Thomas Bayes pose un problème simple : « Etant donné le nombre des fois quand un évènement inconnu s’est passé ou a failli de se passer ; ayant comme requis que la probabilité de son occurrence dans un essai unique se trouve quelque part parmi deux degrés de probabilité qui peuvent être nommés ». Ce qui intrigue tout de suite dans ce problème est la notion d’évènement inconnu. Normalement, dans le calcul de probabilité, un pas prérequis est de définir exactement les évènements observés. Ici, Bayes pose l’hypothèse d’un évènement que nous ne pouvons pas définir. Après, ça commence mollo : presque toute la Section I sonne exactement comme le contenu standard des manuels de maths aujourd’hui. Ça commence à être vraiment intéressant avec Proposition no. 2 dans cette section : « Si une personne a une espérance qui dépend sur l’occurrence d’un évènement, la probabilité de l’évènement est à la probabilité de sa défaillance comme sa perte en cas de défaillance à son gain en cas de l’occurrence ». Voilà que Thomas Bayes annonce sa couleur pour la première fois : dans la vie réelle, nous n’avons pas l’occasion, d’habitude, de calculer les probabilités de succès ou de perte. Nous avons des informations générales et catégoriques du genre : « si votre ceinture de sécurité n’est pas bouclée, la chance que vous soyez atteint par une météorite est X ». On veut savoir comment utiliser ces règles générales dans la vie de tous les jours et Thomas Bayes conseille : établissez des scénarios du genre « si X alors Y » et puis calculez les probabilités conditionnelles.

Exemple : je choisis entre plusieurs investissements alternatifs en des technologies distinctes. Je sais que je n’aurai pas l’occasion de tester chaque technologie l’une après l’autre et que personne ne peut me garantir le succès avec un choix donné. Néanmoins je veux pondérer mes risques. Thomas Bayes dit : d’abord, définissez ce qu’est un succès pour vous dans cette situation. Pour chaque technologie alternative, faites une estimation raisonnable de remplir ces critères de succès. Après ce pas initial, vous aurez donc une probabilité de succès égale à « a » et une probabilité d’échec égale à « b ». Remarquez : échec ne veut pas nécessairement dire faillite complète. Là, j’ai un peu de flexibilité, suivant mes critères de succès. Maintenant, je construis in portefeuille de sept compagnies. Je suis préparé à en sacrifier deux sur l’autel de mon expérience en affaires, mais cinq d’entre eux doivent marcher, suivant ma définition préalable de ce que « marcher » veut dire pour moi. Je veux donc savoir quelle est la probabilité cumulative que 5 investissements sur 7 soient un succès et que 2 sur 7 soient des échecs.
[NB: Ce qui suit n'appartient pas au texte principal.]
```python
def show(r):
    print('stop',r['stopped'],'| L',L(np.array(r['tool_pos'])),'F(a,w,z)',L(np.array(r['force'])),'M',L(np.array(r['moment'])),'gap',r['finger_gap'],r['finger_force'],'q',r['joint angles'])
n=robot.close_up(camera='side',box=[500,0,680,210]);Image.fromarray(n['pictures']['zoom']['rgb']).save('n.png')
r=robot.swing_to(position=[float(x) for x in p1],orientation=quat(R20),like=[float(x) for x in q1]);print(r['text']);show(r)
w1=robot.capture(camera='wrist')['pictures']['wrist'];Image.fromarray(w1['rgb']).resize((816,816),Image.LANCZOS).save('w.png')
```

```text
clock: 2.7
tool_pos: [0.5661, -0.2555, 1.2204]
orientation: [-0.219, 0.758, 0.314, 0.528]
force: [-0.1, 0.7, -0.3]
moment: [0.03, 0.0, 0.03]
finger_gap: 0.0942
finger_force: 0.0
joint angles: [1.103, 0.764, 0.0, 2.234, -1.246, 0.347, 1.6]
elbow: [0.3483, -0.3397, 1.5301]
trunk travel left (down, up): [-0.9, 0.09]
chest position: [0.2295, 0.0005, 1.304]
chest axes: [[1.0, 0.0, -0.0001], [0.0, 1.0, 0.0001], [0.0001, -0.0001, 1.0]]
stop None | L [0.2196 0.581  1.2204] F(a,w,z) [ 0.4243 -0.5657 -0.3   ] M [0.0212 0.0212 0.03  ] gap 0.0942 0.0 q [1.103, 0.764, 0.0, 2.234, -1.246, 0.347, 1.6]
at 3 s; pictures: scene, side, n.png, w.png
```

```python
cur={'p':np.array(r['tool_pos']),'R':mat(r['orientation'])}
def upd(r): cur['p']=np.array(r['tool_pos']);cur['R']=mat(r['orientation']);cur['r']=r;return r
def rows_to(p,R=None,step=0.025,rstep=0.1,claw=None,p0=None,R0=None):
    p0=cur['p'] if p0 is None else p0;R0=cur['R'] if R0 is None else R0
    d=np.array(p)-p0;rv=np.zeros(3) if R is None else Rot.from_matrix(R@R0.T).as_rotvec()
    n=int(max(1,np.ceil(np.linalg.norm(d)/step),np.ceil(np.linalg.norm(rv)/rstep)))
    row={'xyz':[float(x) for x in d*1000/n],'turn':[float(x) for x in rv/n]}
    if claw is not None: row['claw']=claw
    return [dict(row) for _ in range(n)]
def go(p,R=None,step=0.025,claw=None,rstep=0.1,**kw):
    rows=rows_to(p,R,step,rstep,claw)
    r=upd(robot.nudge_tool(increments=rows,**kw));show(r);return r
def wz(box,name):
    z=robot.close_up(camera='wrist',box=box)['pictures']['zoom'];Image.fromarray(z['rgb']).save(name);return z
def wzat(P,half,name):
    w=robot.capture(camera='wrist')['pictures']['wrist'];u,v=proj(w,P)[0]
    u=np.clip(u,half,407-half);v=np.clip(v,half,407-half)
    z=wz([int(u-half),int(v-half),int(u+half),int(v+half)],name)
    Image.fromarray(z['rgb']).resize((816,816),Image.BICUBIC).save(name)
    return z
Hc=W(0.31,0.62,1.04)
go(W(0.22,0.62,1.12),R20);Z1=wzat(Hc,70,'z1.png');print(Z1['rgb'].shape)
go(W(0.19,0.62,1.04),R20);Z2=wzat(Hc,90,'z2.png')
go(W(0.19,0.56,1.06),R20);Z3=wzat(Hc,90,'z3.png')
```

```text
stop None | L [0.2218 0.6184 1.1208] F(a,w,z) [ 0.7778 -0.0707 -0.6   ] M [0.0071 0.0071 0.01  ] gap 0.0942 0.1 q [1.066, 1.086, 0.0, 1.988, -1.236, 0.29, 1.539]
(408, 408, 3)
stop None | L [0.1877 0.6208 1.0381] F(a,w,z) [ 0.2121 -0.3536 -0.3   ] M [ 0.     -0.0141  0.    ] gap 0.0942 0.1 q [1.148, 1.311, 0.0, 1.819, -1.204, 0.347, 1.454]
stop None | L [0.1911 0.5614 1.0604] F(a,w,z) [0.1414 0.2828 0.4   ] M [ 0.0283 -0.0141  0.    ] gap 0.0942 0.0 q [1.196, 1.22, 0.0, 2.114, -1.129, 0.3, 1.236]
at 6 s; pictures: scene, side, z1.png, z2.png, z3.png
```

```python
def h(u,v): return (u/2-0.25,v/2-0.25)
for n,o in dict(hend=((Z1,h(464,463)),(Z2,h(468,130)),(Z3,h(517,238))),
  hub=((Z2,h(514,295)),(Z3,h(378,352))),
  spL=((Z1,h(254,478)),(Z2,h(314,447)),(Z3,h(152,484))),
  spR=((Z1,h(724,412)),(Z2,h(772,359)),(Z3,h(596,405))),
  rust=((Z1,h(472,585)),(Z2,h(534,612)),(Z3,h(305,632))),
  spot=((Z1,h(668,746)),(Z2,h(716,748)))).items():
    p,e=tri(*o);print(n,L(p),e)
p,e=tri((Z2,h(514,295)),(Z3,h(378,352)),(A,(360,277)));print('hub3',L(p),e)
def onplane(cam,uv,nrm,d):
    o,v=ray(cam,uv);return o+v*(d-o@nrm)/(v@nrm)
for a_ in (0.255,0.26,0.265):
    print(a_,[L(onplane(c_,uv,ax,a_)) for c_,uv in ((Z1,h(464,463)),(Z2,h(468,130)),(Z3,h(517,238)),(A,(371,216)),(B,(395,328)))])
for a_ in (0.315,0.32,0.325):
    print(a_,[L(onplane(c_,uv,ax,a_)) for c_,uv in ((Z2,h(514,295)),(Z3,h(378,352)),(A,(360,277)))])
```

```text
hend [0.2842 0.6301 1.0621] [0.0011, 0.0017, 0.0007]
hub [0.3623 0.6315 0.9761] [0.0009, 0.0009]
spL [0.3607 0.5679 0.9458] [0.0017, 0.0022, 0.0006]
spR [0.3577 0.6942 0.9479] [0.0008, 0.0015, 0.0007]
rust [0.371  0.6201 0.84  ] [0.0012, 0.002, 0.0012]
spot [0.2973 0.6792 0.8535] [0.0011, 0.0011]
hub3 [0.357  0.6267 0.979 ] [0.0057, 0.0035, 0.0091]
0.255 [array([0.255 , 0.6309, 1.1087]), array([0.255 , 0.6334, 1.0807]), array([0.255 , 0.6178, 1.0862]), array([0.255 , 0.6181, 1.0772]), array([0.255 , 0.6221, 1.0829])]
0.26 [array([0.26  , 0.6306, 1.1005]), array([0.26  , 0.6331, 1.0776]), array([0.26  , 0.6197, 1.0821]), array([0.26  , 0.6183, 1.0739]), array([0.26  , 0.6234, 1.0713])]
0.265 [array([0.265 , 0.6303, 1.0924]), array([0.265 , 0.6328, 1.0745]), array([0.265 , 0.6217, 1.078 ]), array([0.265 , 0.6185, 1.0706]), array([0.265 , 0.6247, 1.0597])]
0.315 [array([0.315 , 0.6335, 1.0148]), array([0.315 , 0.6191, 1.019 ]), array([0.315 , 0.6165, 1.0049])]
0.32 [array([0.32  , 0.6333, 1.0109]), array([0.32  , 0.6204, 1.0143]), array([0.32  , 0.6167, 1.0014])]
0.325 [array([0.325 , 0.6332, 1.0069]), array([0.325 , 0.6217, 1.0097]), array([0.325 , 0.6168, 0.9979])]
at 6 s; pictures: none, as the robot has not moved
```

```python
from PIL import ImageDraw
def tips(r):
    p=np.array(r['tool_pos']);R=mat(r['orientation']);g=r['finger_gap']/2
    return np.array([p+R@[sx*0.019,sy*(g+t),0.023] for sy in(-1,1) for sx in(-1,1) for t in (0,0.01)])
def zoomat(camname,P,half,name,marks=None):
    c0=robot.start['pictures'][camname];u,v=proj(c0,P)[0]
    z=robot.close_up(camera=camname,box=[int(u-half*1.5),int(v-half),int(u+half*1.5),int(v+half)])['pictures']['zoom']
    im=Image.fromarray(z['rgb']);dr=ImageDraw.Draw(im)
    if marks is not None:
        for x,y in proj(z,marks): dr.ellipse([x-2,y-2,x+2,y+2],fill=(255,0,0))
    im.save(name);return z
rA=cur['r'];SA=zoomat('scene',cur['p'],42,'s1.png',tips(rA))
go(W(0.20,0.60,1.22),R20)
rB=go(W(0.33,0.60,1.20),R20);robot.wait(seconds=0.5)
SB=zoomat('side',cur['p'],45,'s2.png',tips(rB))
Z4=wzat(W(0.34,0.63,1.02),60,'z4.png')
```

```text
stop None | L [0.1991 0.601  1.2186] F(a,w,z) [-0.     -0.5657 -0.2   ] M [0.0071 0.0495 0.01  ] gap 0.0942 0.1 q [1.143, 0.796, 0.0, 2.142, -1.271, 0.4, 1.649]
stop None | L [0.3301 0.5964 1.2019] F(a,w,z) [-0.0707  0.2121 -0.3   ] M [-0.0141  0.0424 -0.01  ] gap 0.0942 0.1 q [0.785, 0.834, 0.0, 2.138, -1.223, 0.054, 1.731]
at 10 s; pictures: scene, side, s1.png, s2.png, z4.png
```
Thomas Bayes postule que ma probabilité cumulative sera égale à E*ap*bq = E*a5*b2. Cela veut dire, dans le raisonnement original de Bayes, que mes 5 succès et 2 échecs peuvent survenir d’E façons différentes et mutuellement incohérentes. Il est utile de se souvenir, à ce point-ci, que les probabilités sont, par définition, des fractions plus petites que 1. Plus grande est l’exposante à laquelle j’élève une telle fraction, plus petite sera la puissance obtenue. Donc, même si mes chances de succès soient égales à celles de l’échec, donc si a = b = 0,5, 0,5 puissance 5 sera plus petit que 0,5 puissance 2. Plus je veux de succès sur un nombre total d’essais, plus petite sera la probabilité de les obtenir, et c’est alors que le facteur E prend de l’importance.  Plus de combinaisons différentes ai-je d’avoir 5 succès et 2 échecs sur un total de 7 investissements, plus grandes sont mes chances d’atteindre mes objectifs.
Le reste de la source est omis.